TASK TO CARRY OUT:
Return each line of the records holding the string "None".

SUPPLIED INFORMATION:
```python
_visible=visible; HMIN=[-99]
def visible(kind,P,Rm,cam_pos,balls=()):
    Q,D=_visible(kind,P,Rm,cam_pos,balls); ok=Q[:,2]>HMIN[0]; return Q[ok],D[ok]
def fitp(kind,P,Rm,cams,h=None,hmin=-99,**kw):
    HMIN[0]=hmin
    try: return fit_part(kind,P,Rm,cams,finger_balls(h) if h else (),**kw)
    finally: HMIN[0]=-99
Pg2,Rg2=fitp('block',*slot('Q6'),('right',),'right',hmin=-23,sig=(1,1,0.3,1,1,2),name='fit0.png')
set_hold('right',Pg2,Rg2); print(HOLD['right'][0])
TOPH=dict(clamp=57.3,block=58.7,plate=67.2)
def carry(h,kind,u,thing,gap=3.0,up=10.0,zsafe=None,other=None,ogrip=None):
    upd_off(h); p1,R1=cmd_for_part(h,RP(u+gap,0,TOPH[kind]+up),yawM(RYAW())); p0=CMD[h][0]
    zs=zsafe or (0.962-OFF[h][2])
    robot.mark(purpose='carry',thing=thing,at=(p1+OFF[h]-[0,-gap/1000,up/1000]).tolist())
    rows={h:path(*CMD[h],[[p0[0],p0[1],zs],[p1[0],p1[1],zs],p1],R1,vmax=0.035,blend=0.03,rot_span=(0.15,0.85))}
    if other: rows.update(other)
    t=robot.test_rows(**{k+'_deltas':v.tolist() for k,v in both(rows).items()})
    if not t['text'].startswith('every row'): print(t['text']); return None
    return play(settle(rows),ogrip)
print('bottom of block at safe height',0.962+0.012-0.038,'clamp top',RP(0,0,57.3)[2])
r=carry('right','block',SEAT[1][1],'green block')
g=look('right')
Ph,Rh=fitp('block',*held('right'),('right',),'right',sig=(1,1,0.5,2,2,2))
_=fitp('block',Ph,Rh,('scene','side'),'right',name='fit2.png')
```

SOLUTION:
def fitp(kind,P,Rm,cams,h=None,hmin=-99,**kw):
def carry(h,kind,u,thing,gap=3.0,up=10.0,zsafe=None,other=None,ogrip=None):
    if not t['text'].startswith('every row'): print(t['text']); return None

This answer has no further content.